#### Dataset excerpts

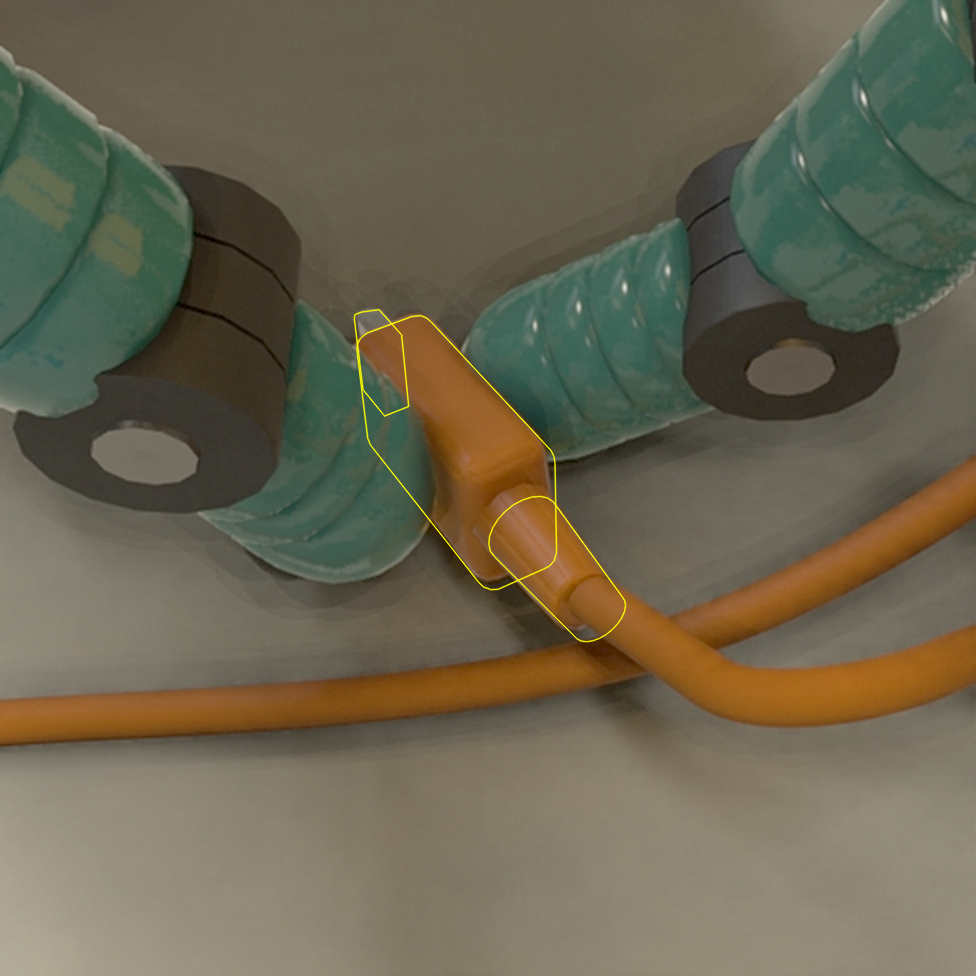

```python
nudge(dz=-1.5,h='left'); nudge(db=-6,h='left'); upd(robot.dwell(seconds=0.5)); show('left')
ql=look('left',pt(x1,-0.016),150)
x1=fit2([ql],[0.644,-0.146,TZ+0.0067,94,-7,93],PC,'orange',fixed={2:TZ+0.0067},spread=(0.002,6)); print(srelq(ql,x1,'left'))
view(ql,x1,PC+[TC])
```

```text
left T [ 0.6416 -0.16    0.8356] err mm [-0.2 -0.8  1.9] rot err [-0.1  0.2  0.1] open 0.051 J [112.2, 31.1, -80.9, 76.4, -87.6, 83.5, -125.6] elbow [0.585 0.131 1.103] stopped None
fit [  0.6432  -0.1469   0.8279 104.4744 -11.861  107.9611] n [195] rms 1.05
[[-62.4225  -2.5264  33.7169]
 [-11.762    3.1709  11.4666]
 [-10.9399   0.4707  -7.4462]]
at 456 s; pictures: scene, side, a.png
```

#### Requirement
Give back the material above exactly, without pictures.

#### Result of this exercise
```python
nudge(dz=-1.5,h='left'); nudge(db=-6,h='left'); upd(robot.dwell(seconds=0.5)); show('left')
ql=look('left',pt(x1,-0.016),150)
x1=fit2([ql],[0.644,-0.146,TZ+0.0067,94,-7,93],PC,'orange',fixed={2:TZ+0.0067},spread=(0.002,6)); print(srelq(ql,x1,'left'))
view(ql,x1,PC+[TC])
```

```text
left T [ 0.6416 -0.16    0.8356] err mm [-0.2 -0.8  1.9] rot err [-0.1  0.2  0.1] open 0.051 J [112.2, 31.1, -80.9, 76.4, -87.6, 83.5, -125.6] elbow [0.585 0.131 1.103] stopped None
fit [  0.6432  -0.1469   0.8279 104.4744 -11.861  107.9611] n [195] rms 1.05
[[-62.4225  -2.5264  33.7169]
 [-11.762    3.1709  11.4666]
 [-10.9399   0.4707  -7.4462]]
at 456 s; pictures: scene, side, a.png
```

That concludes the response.